Cool street interventions are novel experiments that capitalize on an accessible municipal asset by repositioning streets as a solution to UHI, as opposed to a cause, and provide important opportunities to learn how solar reflective coatings work in practice. Our study provides first field observations of TMRT, and others should follow. Measurements were conducted in full sun-exposed locations over 9 h in two similarly treated sites, but more 'living laboratory' experiments are needed to investigate diurnal, seasonal, and inter-annual variability as well as differences related to intervention scale, urban form, climatic contexts, and cool surface coating materials.

This study examined one potential trade-off between land surface temperature and TMRT. Other potential cool pavement tradeoffs to consider include increased reflected UV radiation (Epstein et al 2017), daytime glare versus nighttime visibility, low upfront installation costs versus maintenance costs as materials degrade, and environmental impact over the material lifecycle (Gilbert et al 2016, Mohegh et al 2017).
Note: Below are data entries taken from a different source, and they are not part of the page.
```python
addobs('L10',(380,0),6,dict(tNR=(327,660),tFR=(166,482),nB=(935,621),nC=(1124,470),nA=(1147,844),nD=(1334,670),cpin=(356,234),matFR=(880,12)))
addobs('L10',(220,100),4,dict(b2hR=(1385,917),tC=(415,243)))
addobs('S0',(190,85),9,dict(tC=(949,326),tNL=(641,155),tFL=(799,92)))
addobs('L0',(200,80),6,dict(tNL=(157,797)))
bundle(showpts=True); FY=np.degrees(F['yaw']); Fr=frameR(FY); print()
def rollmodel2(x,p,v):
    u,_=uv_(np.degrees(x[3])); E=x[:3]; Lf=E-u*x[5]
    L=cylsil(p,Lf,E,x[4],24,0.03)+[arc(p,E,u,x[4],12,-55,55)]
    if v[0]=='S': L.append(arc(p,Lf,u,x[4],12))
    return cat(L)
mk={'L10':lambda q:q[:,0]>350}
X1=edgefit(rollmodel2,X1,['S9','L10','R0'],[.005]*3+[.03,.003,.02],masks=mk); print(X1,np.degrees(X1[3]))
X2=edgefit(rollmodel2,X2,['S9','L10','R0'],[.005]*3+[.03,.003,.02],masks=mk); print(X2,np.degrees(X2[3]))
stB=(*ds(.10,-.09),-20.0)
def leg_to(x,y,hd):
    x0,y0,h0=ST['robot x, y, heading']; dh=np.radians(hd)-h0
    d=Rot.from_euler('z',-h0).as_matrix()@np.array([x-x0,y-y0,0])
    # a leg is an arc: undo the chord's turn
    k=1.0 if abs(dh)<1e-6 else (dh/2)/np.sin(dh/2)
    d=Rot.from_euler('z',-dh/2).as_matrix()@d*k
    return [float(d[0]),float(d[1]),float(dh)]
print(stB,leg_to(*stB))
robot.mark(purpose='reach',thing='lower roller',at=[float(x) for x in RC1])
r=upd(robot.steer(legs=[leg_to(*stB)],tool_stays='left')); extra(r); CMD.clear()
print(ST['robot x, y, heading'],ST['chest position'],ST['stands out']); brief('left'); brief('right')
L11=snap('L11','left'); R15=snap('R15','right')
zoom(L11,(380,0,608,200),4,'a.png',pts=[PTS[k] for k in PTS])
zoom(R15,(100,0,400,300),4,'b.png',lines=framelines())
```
Solar reflective coatings are not a policy panacea for urban heat problems through which similarity in conditions and context can be assumed. Before implementing solar reflective coatings, municipalities should consider all environmental, social, and economic tradeoffs for long-term viability. They also need to consider when and how people use land to decide which heat metric (air, surface, or radiant temperature) should be prioritized. Extrapolations that solar reflective coatings can migrate from roofs to streets as an equally effective means to address UHI, energy consumption, and human heat exposure simplify complex relationships between the built environment and heat.

Acknowledgments

This study was funded by the University of California Los Angeles Luskin Center for Innovation and supported by the Urban Climate Research Center at Arizona State University. Any opinions, findings, and conclusions or recommendations expressed in this material are those of the authors and do not necessarily reflect the views of the sponsoring organizations.

Data availability statement

The data that support the findings of this study are available from the corresponding author upon reasonable request.